Dos sentidos, o cheiro e o tato são os mais desprezados. Os restantes são contemplados até com críticos. Há críticos de música (audição), cinema (audição e visão), artes plásticas (visão), teatro (visão e audição), mas não existe – pelo menos não conheço - um famoso crítico ligado ao univers do cheiro ou do tato, no caso específico dos adores, um especialista em senti-los e transformá-los em palavras. Não se trata apenas de alguém que tenha escrito sobre o assunto, como Patrick Süskind, em O Perfume. O que faz falta no meio das artes é uma Pauline Kael ou um Humberto Eco do aroma. Ocorre o inverso. Como algo a ser escondido ou dissipado, o cheiro é jogado para longe de qualquer debate intelectual. Hoje, por exemplo, ao consultar o Google apareceu a banda Cheiro de Amor no topo de página.
Por mais que se tente enredar pelo cheiro, ele nunca terá o status da visão. Pode-se dizer que tal filme ou livro é realista ou reacionário. Jamais se dirá o mesmo de um determinado cheiro, se ele é marxista ou pós-moderno, hermético ou de apelo popular. Não há bilheteria para o cheiro. Ninguém vai a um local como o cinema para apreciar sensações olfativas. No futuro talvez a TV emane alguma fragrância, mas ainda assim será uma coadjuvante, enfeite de uma cena.
Sei que vão aparecer comentários indicando uma extensa bibliografia sobre esse comentário aparentemente insignificante.
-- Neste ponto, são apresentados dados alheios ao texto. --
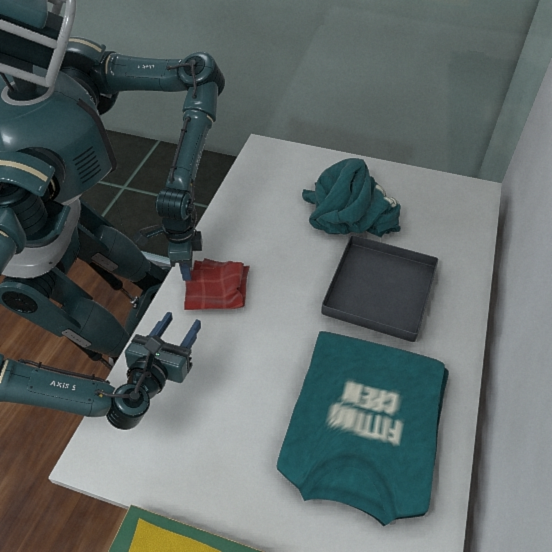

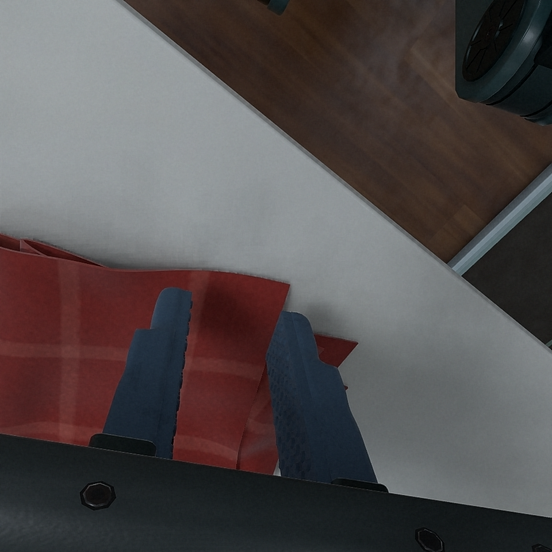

Pior: quem sabe não estou dando uma opinião de torcedor de Bonsucesso, com diria Nelson. Corro o risco. Só aceitarei como contraprova nomes do mundo do cheiro capazes de ombrear com Michelangelo e Proust. Até lá, mantenho a perplexidade ao perceber que o cheiro, em termos de arte, só estaria precariamente relacionado com a perfumaria, palavra que remete ao odorífico e também ao supérfluo.
O cheiro está sempre associado a outras coisas, quase nunca a si mesmo. Entre tantos outros, temos cheiro de terra molhada, o cheiro acre, tudo no ramo das comparações, e o cheiro indescritível, que explica muita coisa. É difícil escrever sobre cheiro porque os adjetivos não o explicam ou o efetivam completamente. A palavra precisaria de...cheiro. Ai pode estar o problema. Por pertencer ao mundo invisível e não produzir barulho, o cheiro torna-se um mote complicado para escritores e assemelhados. O quer dizer sobre o cheiro sem cair na seara bioquímica? Nesse caso, fórmulas e descrições de produtos provocadores de determinado odor não chegarão aos nossos narizes como informação integral e farejável. Falta o cheiro.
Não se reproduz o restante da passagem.